Malcolm grunts. “Probably same thing as Roof. Except I wouldn’t invite my ex-girlfriend whose boyfriend I just jumped to my funeral.”
“That’s no doubt where he went wrong,” Tagoe says.
“What about you?” Malcolm asks.
“Same.”
“Do you . . .” Malcolm stops. It’s not like when Malcolm was helping Tagoe defeat writer’s block as he was working on Substitute Doctor and was shy about his pitch about the demon doctor wearing a stethoscope that could read his patients’ minds—that was a great idea. This is something sure to piss him off.
“I wouldn’t look for my mom or find out how my dad died,” Tagoe says.
“Why not? If I knew more about the asshole who burned my home down, I’d get into my first fight,” Malcolm says.
“I only care about the people who wanna be in my life. Like Rufus. Remember how he was nervous about coming out to us because he didn’t wanna stop sharing a room with us since we had so much fun? That’s someone who wants to be in my life. And I wanna be there for his. However much of it is left.”
Tagoe takes off his glasses and lets his neck run wild.
KENDRICK O’CONNELL
10:03 a.m.
Death-Cast did not call Kendrick O’Connell because he isn’t dying today. He may not be losing his life, but he’s just lost his job at the sandwich shop. Kendrick keeps his apron, not giving a shit. He leaves the shop, lighting a cigarette.

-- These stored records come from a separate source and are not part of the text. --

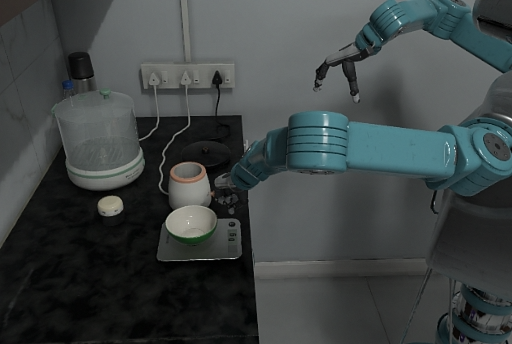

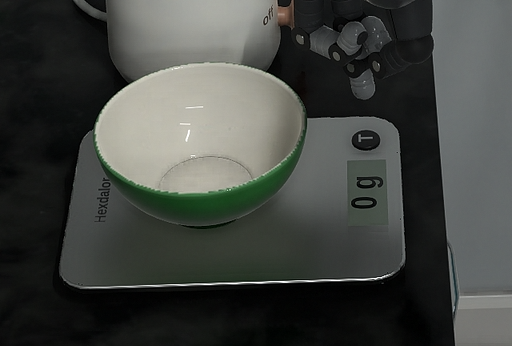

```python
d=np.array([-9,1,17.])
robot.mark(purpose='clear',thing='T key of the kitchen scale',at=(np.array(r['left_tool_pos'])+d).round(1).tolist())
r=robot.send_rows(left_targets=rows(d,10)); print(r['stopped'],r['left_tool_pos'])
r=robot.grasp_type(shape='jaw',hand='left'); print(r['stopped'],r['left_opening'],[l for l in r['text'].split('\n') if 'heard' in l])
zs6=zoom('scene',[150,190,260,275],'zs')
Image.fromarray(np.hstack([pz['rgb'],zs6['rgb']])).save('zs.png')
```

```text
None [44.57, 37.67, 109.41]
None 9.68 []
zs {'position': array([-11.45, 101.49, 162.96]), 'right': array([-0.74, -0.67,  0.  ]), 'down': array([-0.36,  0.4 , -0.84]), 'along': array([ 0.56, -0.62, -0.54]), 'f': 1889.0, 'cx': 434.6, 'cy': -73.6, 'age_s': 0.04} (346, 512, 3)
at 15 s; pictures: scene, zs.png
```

Kendrick has never been lucky. Even when he struck gold last year, when his parents finally divorced, it wasn’t long before his luck ran dry. His mother and father were as good a fit for each other as an adult’s foot in a child’s shoe; even at nine years old Kendrick recognized this. Kendrick didn’t know much back then, but he was pretty sure love didn’t mean that your father slept on the couch and that your mother didn’t care when her husband was caught cheating on her with younger girls in Atlantic City. (Kendrick has a problem with minding his own damn business, and could possibly be happier if he were a little more ignorant.)

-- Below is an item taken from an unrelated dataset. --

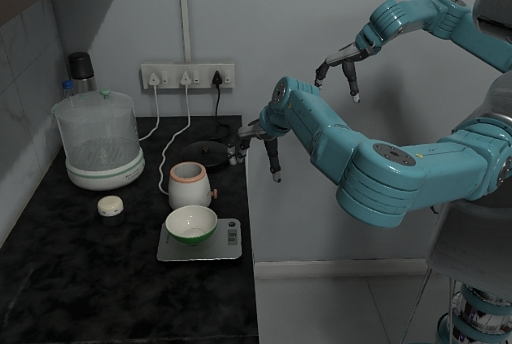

The first child support check came just in time since Kendrick needed new sneakers; the front soles of his old pair had split, and his classmates made fun of him relentlessly because his shoes “talked” every time he walked—open, close, open, close. Kendrick begged his mother for the latest Jordans, and she spent three hundred dollars on them because Kendrick “needed a victory.” At least that’s what she told his paternal grandfather, who is a terrible man—but that’s not a story of any importance here.